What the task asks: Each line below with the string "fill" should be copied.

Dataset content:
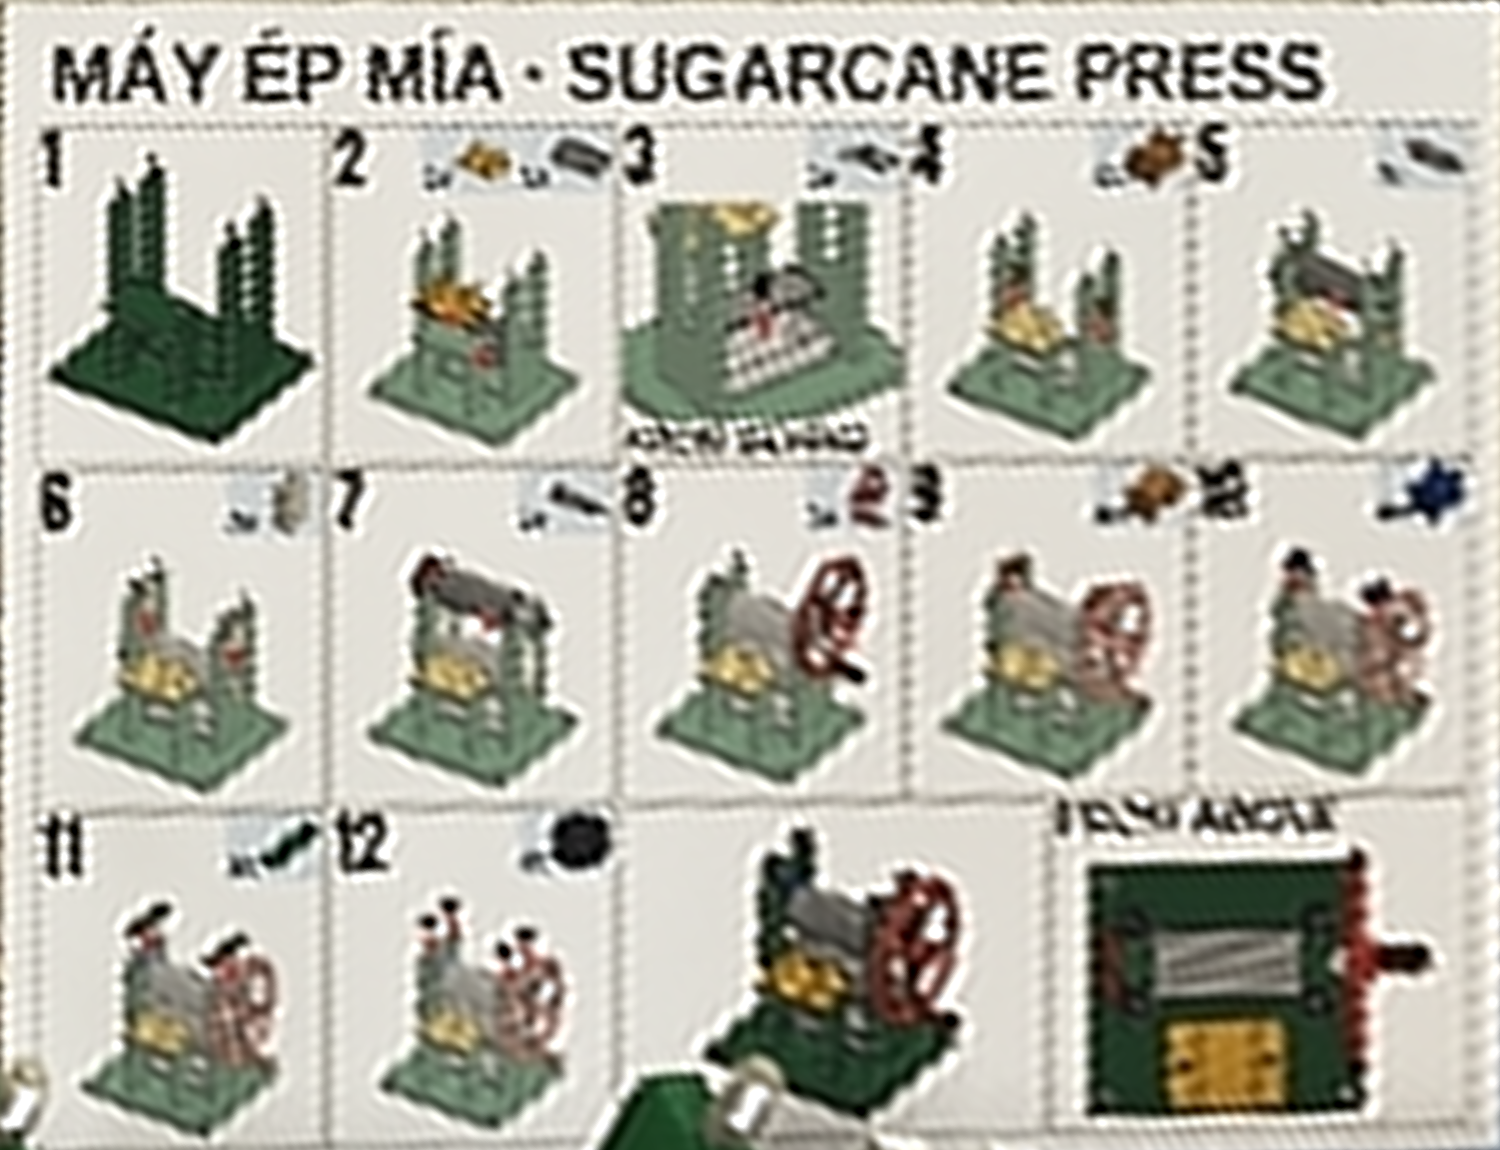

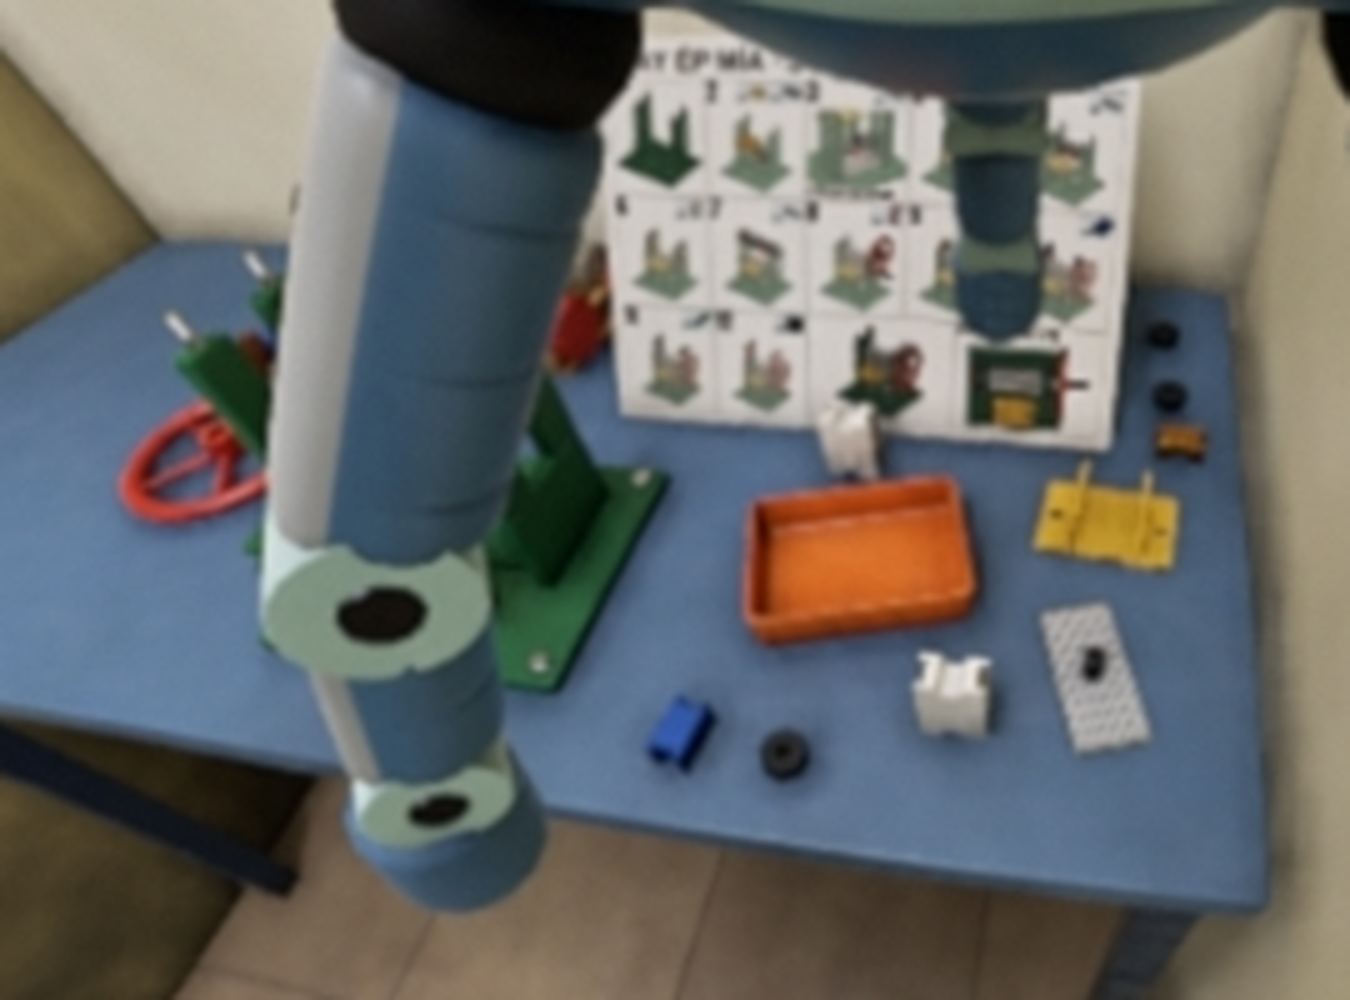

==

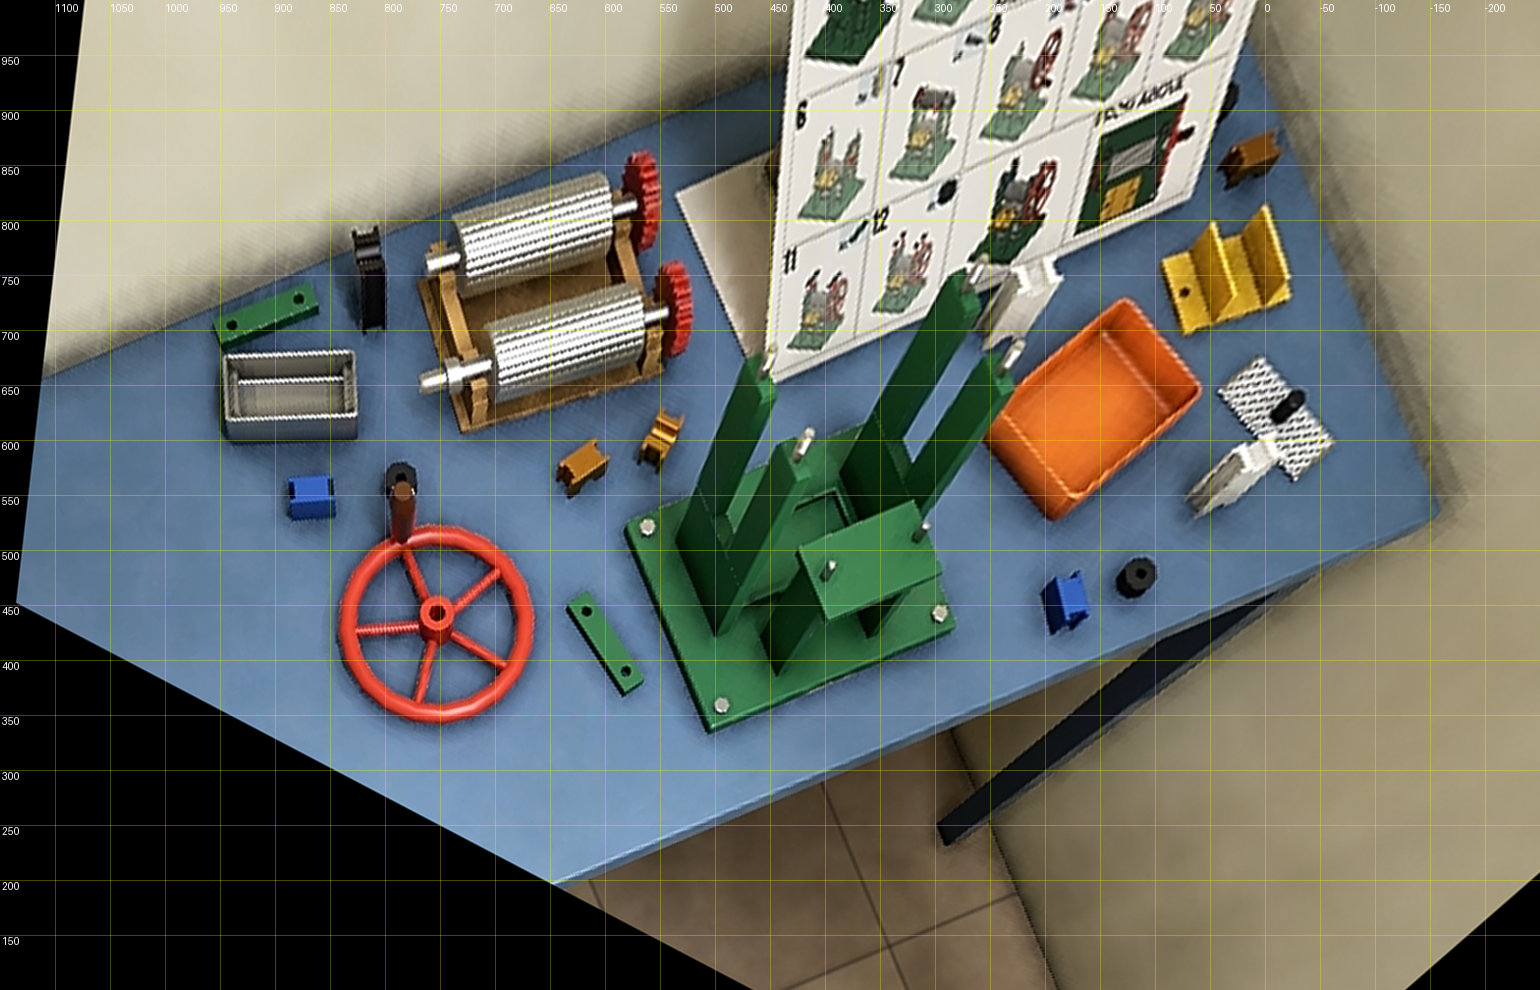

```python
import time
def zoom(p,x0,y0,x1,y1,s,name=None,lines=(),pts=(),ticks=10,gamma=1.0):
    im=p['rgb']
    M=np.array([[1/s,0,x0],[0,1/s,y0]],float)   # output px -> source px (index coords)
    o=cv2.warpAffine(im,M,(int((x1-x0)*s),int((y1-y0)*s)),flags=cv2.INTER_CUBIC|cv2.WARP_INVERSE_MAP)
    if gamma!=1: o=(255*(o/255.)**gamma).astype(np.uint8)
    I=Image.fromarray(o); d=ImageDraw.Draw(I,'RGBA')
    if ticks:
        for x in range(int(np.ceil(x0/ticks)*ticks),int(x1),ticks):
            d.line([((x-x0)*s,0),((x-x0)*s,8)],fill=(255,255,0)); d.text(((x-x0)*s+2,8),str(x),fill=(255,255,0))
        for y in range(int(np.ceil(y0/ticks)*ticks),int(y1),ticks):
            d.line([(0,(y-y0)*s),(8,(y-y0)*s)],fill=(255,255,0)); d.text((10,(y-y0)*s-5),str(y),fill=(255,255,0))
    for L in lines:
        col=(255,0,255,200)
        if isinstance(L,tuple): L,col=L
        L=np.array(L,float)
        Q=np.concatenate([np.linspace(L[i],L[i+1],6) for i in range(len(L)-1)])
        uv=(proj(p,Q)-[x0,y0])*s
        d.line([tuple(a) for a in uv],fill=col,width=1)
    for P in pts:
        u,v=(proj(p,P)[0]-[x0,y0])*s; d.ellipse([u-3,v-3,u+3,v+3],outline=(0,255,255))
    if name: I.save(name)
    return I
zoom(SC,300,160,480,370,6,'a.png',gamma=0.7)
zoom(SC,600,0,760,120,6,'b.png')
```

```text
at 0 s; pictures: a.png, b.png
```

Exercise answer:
            d.line([((x-x0)*s,0),((x-x0)*s,8)],fill=(255,255,0)); d.text(((x-x0)*s+2,8),str(x),fill=(255,255,0))
            d.line([(0,(y-y0)*s),(8,(y-y0)*s)],fill=(255,255,0)); d.text((10,(y-y0)*s-5),str(y),fill=(255,255,0))
        d.line([tuple(a) for a in uv],fill=col,width=1)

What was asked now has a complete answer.